Psychiatric News
Professional News

May 7, 1999

McDermott Again Pushes for Single-Payer System

Luckily for many Americans, particularly those living without health insurance, one member of Congress vows never to rest until his colleagues see the value of implementing a national, single-payer health care system that covers everyone.

Rep. Jim McDermott (D-Wash.), the only psychiatrist in Congress, has introduced a bill to move the country toward a universal, single-payer system each of the last five congressional sessions, but he has failed to convince many other lawmakers that this is the solution the country needs.

Speaking on April 12 at APA's Federal Legislative Institute in Washington, D.C., McDermott lamented that the U.S.'s "bottom line-driven" health care system has made practicing medicine "not very satisfying anymore." Older physicians are leaving medicine in record numbers, he said, and young people are being trained to operate without the luxury of being "scientists."

"They are more and more forced to practice cookbook medicine, that is, doing what HMOs will pay for," he observed.

McDermott stressed that "the current system has become dysfunctional" and will remain so until policymakers agree on a solution that "restores the doctor-patient relationship to the primary role it once held."

He strongly favors a national plan in which decisions about how care is provided are made at the state level, very much like the system in Canada, where provinces have the freedom, within certain parameters, to tailor the health care system within their borders.

McDermott acknowledged that the Canadian system is certainly not problem free, but in the U.S., he emphasized, "there is now no system, so there is no way to fix it."

What is desperately needed, he said, "is a system that doesn't turn doctors into serfs of insurance companies or makes patients into beggars."

Turning more and more of the system over to private industry, as the Republicans in Congress have tried to do, has caused even more people to join the ranks of uninsured Americans than was the case when the Clinton administration began its unsuccessful campaign to reform health care delivery in 1993, said McDermott, a member of the powerful House Ways and Means Committee. Every special interest had an idea of how such a system ought to be structured, but none were willing to look beyond it to work toward a common goal. Unfortunately, following that private-sector route is how the country ended up with a health care system that seems to satisfy no one except the insurance industry, said McDermott.

Since the defeat of the Clintons' health reform initiative, the ranks of uninsured Americans have swelled by about 20 percent, he emphasized. To help reverse this troubling trend, he plans to introduce legislation that would grant a 30 percent tax deductibility for health insurance costs for individuals earning up to $25,000 a year and couples with incomes up to $40,000. Self-employed Americans can deduct 100 percent of their health insurance costs, but those who work for them usually have no comparable method for reducing the cost of this burden, he explained.

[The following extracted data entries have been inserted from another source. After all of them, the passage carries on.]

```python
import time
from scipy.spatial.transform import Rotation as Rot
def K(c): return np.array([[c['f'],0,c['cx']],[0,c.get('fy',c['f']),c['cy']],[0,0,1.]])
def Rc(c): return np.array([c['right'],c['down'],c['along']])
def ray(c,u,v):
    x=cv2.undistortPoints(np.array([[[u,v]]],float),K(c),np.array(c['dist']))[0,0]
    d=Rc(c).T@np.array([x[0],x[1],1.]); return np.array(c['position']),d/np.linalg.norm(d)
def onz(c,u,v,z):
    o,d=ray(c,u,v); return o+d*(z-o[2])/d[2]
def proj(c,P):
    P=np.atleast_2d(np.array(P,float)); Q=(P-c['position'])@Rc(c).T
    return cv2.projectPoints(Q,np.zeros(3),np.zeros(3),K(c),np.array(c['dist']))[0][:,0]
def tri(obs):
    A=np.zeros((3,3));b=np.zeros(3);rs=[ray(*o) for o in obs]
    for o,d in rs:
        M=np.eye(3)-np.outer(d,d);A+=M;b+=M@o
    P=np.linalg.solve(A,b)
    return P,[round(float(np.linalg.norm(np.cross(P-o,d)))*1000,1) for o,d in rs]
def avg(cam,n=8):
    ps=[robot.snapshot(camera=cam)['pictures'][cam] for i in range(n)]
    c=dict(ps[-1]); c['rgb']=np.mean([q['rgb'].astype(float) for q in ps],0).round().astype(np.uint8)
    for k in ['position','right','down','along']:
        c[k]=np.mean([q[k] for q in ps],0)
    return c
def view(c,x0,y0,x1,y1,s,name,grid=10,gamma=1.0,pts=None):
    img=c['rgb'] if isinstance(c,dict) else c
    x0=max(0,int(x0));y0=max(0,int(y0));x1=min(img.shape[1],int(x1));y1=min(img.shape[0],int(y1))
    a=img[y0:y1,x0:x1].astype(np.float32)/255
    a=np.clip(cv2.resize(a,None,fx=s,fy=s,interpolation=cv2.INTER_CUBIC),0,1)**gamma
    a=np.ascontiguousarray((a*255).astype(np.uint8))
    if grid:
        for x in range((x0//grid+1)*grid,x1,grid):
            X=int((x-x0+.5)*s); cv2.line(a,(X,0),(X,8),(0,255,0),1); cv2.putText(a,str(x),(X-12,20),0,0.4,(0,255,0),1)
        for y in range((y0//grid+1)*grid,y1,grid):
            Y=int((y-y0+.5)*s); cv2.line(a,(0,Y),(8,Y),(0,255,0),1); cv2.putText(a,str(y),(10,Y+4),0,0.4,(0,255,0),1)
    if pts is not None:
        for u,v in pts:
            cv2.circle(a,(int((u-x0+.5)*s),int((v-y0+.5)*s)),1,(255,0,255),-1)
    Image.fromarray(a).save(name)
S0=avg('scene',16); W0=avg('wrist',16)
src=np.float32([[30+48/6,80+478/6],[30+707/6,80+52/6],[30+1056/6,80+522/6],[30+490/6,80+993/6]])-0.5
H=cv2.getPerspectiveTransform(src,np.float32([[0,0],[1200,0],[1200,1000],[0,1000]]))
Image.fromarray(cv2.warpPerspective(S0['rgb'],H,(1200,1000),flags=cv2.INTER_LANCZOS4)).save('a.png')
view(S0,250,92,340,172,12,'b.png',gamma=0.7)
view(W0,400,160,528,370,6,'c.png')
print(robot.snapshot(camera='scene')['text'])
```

He acknowledged that this idea would not solve the problem of those far too many Americans who cannot afford health insurance, but it should benefit between 5 million and 10 million people. The U.S. should be embarrassed that it is the only industrialized country without a national health care plan, he suggested.

McDermott also described for the psychiatrists at the legislative institute his frustrations with the path on which Medicare reform seems to be headed. He has been particularly close to the issue as a member of the recently ended bipartisan commission appointed to suggest ways to reform Medicare in light of an aging population and projected fund shortage in about 15 years.

"Medicare has been a victim of its own success," he noted. It now covers about 99 percent of elderly Americans compared with the situation just before it was established in 1965, when only 45 percent of that population had medical insurance coverage. But the alternative popular with some of his commission colleagues, to replace Medicare with a voucher system in which each eligible person would purchase insurance on the private market without the current benefit guarantees, would result only in "chaos," according to McDermott, as it "rips apart the fabric of a basic system that needs changes, not gutting."

He ended by quoting Winston Churchill: "You can count on Americans to do the right thing, but only after they have tried everything else."